Перейдя в гостиную, заговорили о дуэлях. Никита горячо утверждал, что допускать сомнений в своей порядочности не следует, но, однако же, дурно опускаться до неразборчивого бретерства и ездить на дуэли, как в собрание, для развлечения. Алексей Горяинов-сын возражал, что всякие «мальчишки», штатские особенно, привыкли видеть в отказах от дуэли слабость, а потому «никакого уважения не будет». Горяинов-старший порывался поведать о давнишней своей дуэли с поручиком Несвицким из-за какой-то m-lle Рамон, но был в самом начале остановлен Матреной Ивановной. Артамон сперва поддержал Никиту, а потом сам признался, что в четырнадцатом году, в Париже, в одном небольшом собрании, чуть не вызвал своего сослуживца переведаться на саблях из-за того, что тот залил ему мундир вином. Иными словами, в гостиной было весело.
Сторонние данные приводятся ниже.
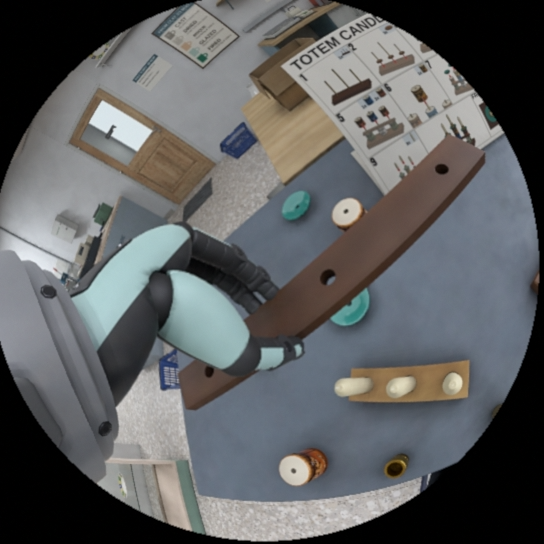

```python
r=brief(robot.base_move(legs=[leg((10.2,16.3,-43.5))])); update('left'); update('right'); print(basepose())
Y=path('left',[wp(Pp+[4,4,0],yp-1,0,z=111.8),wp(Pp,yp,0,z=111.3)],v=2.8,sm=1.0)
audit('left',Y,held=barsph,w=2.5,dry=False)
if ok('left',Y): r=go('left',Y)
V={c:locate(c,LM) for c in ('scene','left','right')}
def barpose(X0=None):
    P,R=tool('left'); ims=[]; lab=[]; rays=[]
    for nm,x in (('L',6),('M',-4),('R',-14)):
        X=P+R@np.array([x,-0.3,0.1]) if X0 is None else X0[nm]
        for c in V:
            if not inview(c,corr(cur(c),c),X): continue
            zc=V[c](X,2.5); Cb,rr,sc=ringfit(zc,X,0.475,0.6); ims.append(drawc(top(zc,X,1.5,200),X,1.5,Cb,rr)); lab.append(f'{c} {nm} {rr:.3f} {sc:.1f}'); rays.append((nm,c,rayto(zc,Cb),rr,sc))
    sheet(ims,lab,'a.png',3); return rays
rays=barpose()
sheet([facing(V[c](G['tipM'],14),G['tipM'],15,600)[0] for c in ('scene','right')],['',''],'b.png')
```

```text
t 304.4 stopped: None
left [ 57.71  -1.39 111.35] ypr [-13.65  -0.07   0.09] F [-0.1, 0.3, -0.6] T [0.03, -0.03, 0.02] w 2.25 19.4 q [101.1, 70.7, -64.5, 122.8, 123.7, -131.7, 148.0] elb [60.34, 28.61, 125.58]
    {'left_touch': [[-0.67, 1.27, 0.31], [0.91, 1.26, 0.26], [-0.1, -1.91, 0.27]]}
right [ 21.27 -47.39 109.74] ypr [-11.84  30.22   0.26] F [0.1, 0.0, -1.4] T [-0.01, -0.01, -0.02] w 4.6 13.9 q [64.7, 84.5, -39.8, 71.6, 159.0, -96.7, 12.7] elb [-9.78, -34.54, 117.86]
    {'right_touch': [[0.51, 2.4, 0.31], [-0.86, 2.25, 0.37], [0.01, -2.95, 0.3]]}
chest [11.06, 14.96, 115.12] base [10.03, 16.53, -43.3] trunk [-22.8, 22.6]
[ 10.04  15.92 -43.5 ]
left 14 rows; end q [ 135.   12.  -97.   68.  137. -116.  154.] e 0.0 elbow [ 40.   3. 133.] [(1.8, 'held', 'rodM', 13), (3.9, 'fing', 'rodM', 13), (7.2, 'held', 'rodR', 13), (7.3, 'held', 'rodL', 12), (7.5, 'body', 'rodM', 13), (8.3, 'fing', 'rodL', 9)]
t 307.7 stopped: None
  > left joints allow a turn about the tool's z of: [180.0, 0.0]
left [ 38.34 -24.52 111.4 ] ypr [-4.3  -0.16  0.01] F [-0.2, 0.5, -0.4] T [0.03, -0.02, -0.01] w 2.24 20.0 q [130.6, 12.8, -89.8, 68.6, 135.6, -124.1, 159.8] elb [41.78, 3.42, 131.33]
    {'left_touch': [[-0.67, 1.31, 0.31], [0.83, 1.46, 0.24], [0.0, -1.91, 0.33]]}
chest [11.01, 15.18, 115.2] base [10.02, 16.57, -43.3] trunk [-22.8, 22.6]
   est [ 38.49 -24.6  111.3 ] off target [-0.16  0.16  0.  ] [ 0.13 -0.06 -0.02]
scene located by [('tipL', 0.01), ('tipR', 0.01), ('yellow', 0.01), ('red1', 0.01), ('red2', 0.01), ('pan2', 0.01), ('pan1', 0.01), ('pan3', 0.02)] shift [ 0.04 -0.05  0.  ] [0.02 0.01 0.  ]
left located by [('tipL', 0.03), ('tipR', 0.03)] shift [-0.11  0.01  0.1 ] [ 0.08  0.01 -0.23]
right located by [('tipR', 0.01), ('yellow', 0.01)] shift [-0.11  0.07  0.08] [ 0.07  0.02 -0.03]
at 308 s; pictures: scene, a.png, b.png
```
Артамон более уж не возобновлял разговора о совершенстве, но рядом с Верой Алексеевной, видимо, чувствовал себя покойнее и не боялся испортить впечатления. Впрочем, слушать его было занятно; окружающие смеялись не умолкая. Дар наблюдательности у него был развит сильно: он очень верно, на смеси французского с немецким, представил ссору эльзасских крестьян, потом еврея-часовщика, потом принялся рассказывать, как во Франции ловят певчих птиц. «Я в каком-то героическом рассказе вычитал – изображено, как соловей поет: „Fier, fier, osez, osez[3]“. По-моему, так это нарочно выдумано. Вера Алексеевна, а по-вашему, на что похоже? У нас няня говорила, соловей поет: „Чего надо, старичок, чего надо, старичок?“ – а бонна по-другому: „Je t’aime, je t’aime, toi, toi![4]“».
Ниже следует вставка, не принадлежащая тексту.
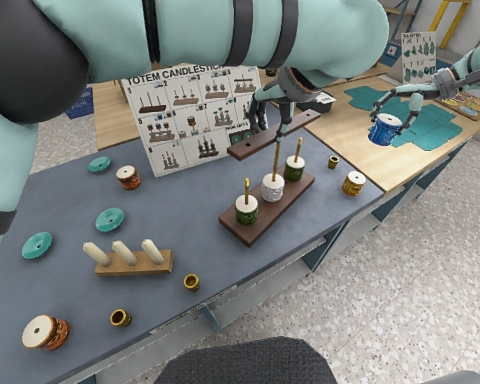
Матрена Ивановна слушала разговоры молодежи и благосклонно улыбалась.
Возвращаясь от Горяиновых, Артамон зазвал Никиту ночевать к себе (брат Александр Захарович куда-то зван был в гости). Ему не терпелось узнать, какое кузен составил мнение о нем, да заодно и проверить свое впечатление.
– Ну что, Никита, прошел я испытание?
Никита смерил родственника задумчивым взглядом.
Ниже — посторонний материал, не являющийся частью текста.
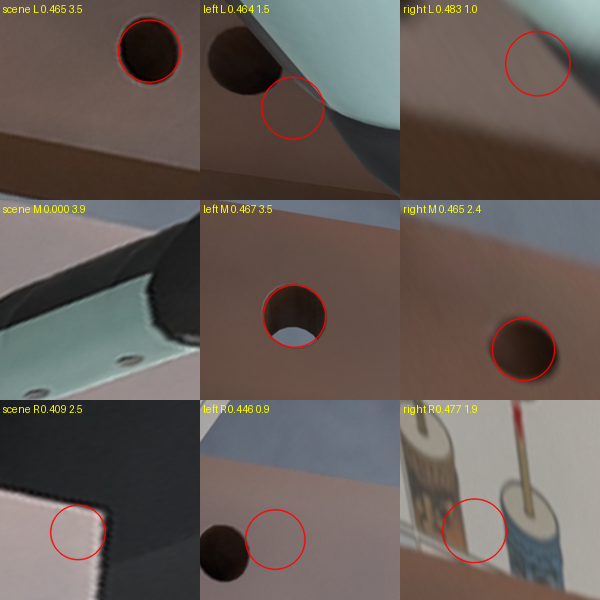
– Ты, кажется, искренен и умеешь заражать… думаю, ты можешь быть нам весьма полезен. Однако ж каковы провинциалы! глупы как пробки. Все без исключений, даже и молодые. Пожалуй, дальше ездить к ним – только время терять. Закормят, заласкают и всё смотрят, как бараны. Ты там хорошо сказал, про честь выше присяги… а им и это как с гуся вода! Пожалуй, только в конце тон немного испортил, когда пустился в любезности, а так с отличной стороны себя выказал.